Bet on it: Gov. Lamont and Mohegan Sun reach deal on sports betting, Foxwoods nears agreement
Gov. Ned Lamont and Mohegan Sun have finally reached a deal on sports betting in Connecticut after years - and Foxwoods may be close behind.
While sports betting has brought millions to states like New Jersey, Connecticut has sat on the bench - sidelined because the state and its two casinos couldn't reach a deal.
At a hearing Tuesday, Lamont's team dropped a bombshell - they have a deal.
Foxwoods and Mohegan Sun casinos will be able to offer sports betting. The Connecticut Lottery could also open 15 retail sites, including two new venues in Bridgeport and Hartford.
The state's cut is almost 14% for sports wagers and 20% for online games. Sports betting could start as early as this summer pending federal approval.
Mohegan Sun has already agreed to the terms. Foxwoods is still haggling over the state's cut of revenues, but both sides say they're "inches" away.
Mashantucket Pequot Tribal Chair Rodney Butler says in a statement, "After months of closed-door negotiations, it's offensive that Governor Lamont would announce an agreement with only one of the two Tribal Nations that have been a party to the negotiations, despite full knowledge that both sovereign Nations are needed to implement any agreement. We have participated in these discussions in good faith and consider today’s events extremely disrespectful in terms of process and substance. Now that the Governor Lamont has laid bare the confidential terms of our negotiations, you can see the significant and substantial concessions made by both Tribes. Just permitting Lottery to participate in full sports betting, absent tax or revenue share, is a major allowance. We have one remaining point of contention that is easily resolved if some sense of mutual respect is afforded for the specific needs of our tribal community. We remain open to discussions and hope this is resolved quickly for the benefit of the entire state of Connecticut.”
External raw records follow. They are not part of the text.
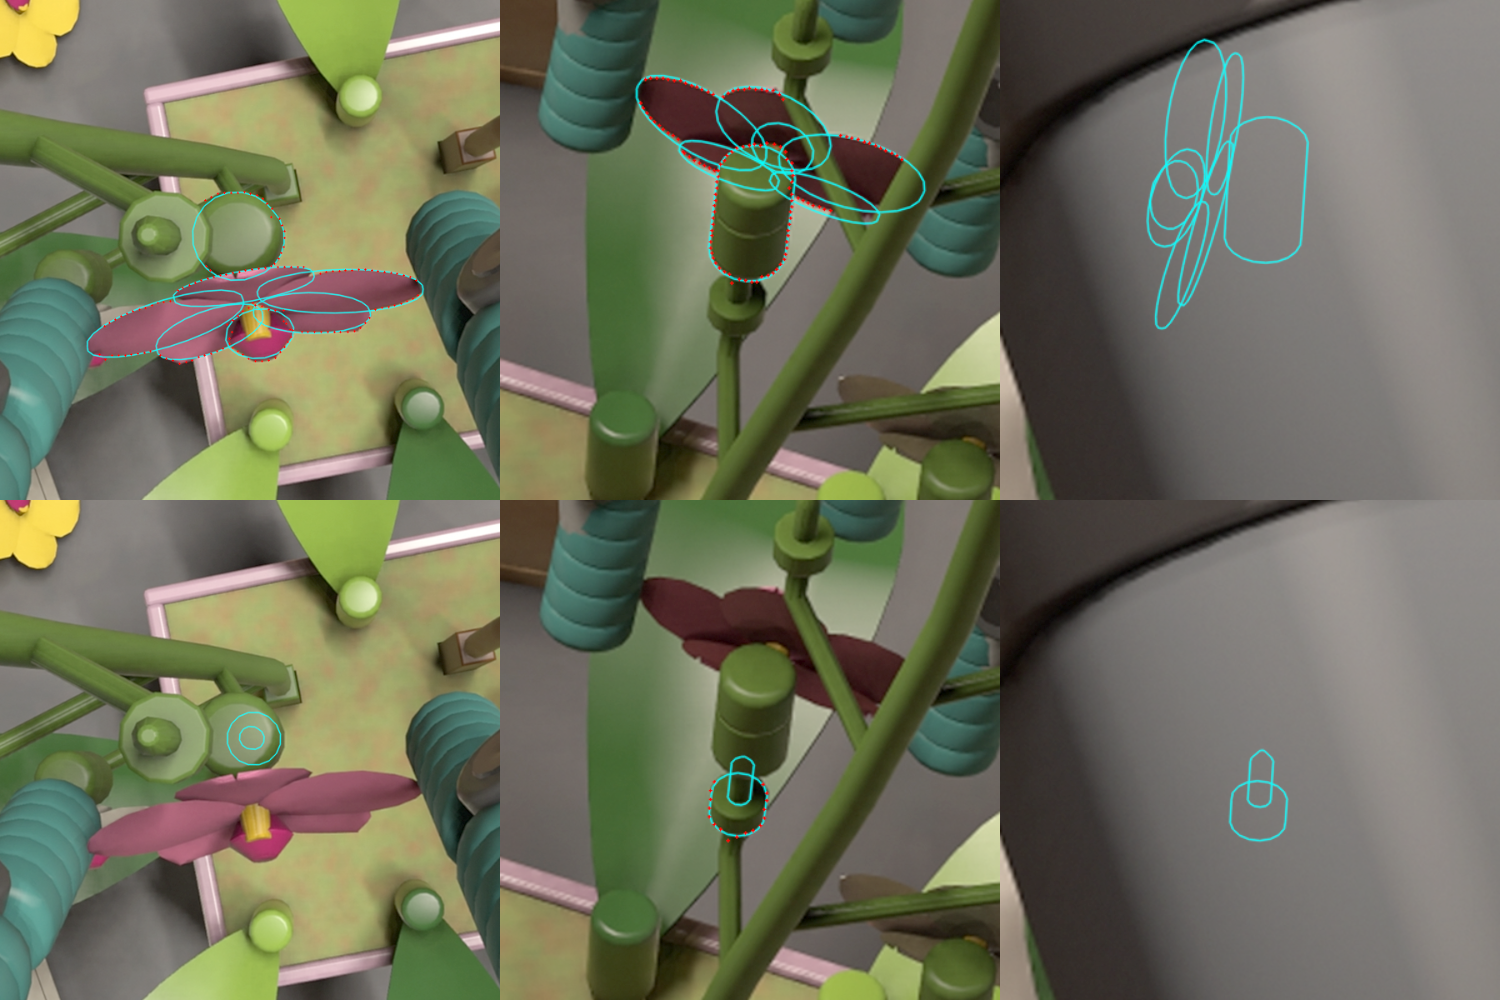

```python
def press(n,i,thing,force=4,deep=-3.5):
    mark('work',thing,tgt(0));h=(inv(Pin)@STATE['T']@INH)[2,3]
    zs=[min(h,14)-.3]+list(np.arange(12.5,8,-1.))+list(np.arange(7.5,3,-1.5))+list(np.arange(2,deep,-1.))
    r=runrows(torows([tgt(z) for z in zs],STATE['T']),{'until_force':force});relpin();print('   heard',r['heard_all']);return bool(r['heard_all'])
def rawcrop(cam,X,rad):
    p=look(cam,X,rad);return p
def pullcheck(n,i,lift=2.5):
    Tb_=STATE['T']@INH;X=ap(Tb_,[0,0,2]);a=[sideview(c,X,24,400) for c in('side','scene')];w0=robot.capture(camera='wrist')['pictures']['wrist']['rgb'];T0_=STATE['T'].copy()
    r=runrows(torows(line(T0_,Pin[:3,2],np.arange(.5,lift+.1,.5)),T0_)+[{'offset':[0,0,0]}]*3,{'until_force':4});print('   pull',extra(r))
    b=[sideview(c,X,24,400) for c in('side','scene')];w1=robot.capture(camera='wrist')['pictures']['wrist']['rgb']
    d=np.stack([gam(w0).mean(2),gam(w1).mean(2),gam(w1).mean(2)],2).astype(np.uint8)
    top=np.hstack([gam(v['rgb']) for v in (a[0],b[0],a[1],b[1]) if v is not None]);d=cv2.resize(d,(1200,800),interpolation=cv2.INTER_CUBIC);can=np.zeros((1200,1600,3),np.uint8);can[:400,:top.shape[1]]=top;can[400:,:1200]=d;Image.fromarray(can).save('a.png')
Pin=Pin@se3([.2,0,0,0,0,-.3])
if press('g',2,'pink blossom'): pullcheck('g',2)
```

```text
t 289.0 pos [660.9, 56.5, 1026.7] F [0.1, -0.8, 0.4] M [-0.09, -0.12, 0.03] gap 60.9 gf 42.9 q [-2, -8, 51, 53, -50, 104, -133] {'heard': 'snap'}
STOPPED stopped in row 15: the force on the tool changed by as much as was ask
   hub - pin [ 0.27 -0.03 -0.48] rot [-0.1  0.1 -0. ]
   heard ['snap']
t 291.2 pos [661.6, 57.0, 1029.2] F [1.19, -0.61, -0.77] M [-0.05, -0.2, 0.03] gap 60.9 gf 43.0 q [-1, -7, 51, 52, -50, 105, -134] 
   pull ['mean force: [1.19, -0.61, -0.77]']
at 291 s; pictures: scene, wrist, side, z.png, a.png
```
There's also something for off-track betting sites like Bobby V's in Stamford. They could sub-license sports betting from the lottery.
Sportech, the company that runs off-track betting in Connecticut, released a statement saying: "One year ago, Governor Lamont stated he would seek a fair resolution regarding gaming expansion involving existing gaming operators that 'must be designed to avoid and withstand endless legal challenges.' Regretfully, the Governor’s announcement this afternoon, that principally excludes Sportech from expanded gaming, leaves us with little option but to pursue legal recourse on behalf of our 400 Connecticut employees."
State lawmakers also have to agree to the deal.